Jay Lake (jaylake) wrote,
Jay Lake
jaylake

[writing|process] Talent, ability and voice

tchernabyelo on talent and ability. He asks if there is a limit on talent and ability, and discusses the need to analyze his successful work better.

As I said recently in a slight different context, "careful craft will beat brilliant inspiration nine times out of ten. The true point is, of course, to yoke careful craft and brilliant inspiration together in a single process."

I'm going to go out on a bit of a limb here and say that I believe talent to be rather overrated. This is not sour grapes; I say this as someone who considers himself to be fairly talented at the narrative arts. But ability, taken here for discussion purposes in the sense of "craft", is what makes for successful writing.

Be assured I am not discounting the value of talent. It is possible to dazzle with sheer brilliance, and I'm rather pleased when someone can do that to me. But even sheer brilliance must still rest on structure, plot, character, setting, and all the other impedimenta of story-telling. Those are craft.

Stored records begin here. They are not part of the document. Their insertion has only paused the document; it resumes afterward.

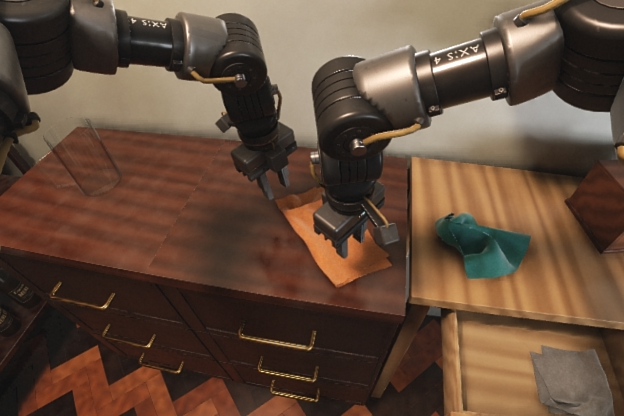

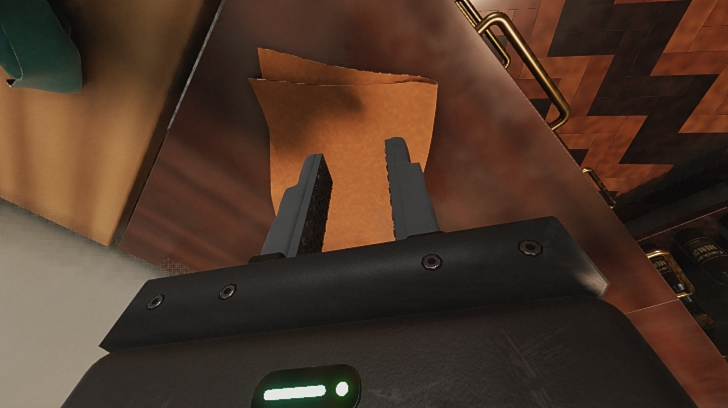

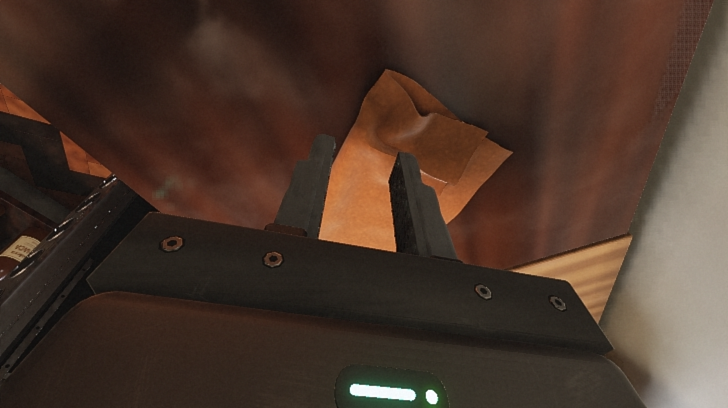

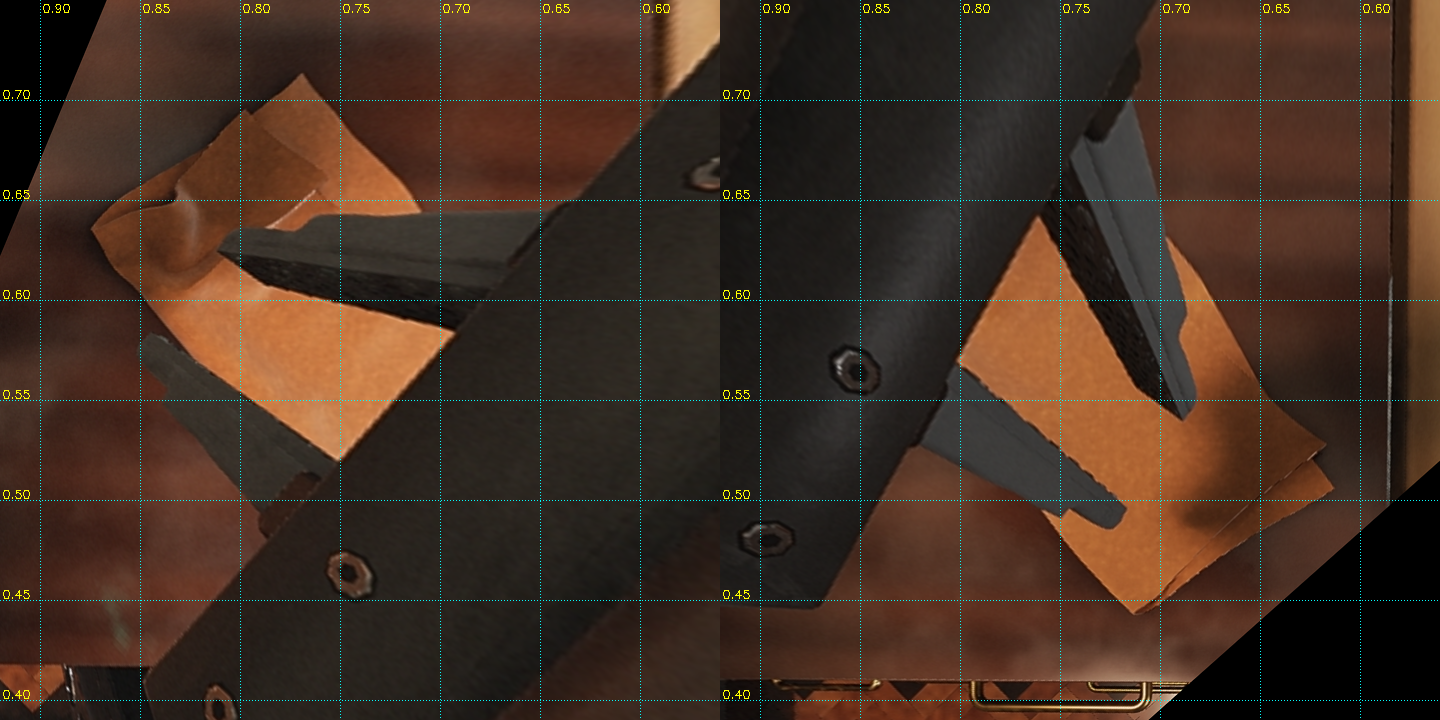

I can't teach you talent. You have whatever you have. Hence matociquala's "box it came in" theory, which I prefer to think of as the "hand of cards". There are ten or twelve or fourteen things that a writer needs to attain mastery of in order to tell a strong, compelling story. We all first come to the table with two or three or five of those things in our hands. Natural talent, in other words.

In my case, as a very new writer, long before I'd sold a word, or even written a comprehensible story, that was plot (though not endings), setting, and prose styling. Characters, on the other hand, were sort of people-shaped black holes for me, dialog was so clunky it hurt, my control of POV was laughable. Those things I had to learn. Craft, in other words, carefully attended to and practiced over the past two decades.

One of my personal challenges in growing as a writer has in fact been to recognize the limits of my talent, and from that where and how to apply my learned skills at craft development to those areas where I already considered myself pretty hot shit. (Ego isn't pretty, is it?)

I may not be able to teach you talent, but I can teach you craft. Or at least someone can, if it doesn't happen to be me. In fact, with one notable exception, I'm of the opinion that any aspect of craft can be taught, and if practiced well, mastered.

Another way of saying that is to aver that you don't need talent to succeed at writing. You need the ability to learn good craft, you need to attain facility at that craft (if not mastery, eventually), and you need psychotic persistence. Talent sure can help, and may be a handy shortcut for some of the cards of craft, but it can also be a dead end and a trap; much as I have experienced.

The notable exception? I don't believe I can teach you voice. Voice is one of those things that adheres to the Potter Stewart test - "I can't define it, but I know it when I see it." To my current thinking, voice is the distinct quality that makes you the writer you are, delightfully unlike everyone else. It arises out of the intersection of talent, craft, and life experience, and like the sea, voice is ever changing.

You have talent in whatever measure you happen to be granted it. Craft can be taught, and will bridge the gap between talent and achievement. Voice is the intangible fusion that moves you from practiced to good; and with luck and skill, from good to great.

So to speak to tchernabyelo directly, is there a limit on talent and ability? Yes, on talent, because it's an inherent quality independent of effort and focus. Potentially not on ability, because it's an acquired characteristic dependent on commitment and practice. You can't control talent, but you can control craft.

As I often say, "write more". That is the essence of commitment and practice.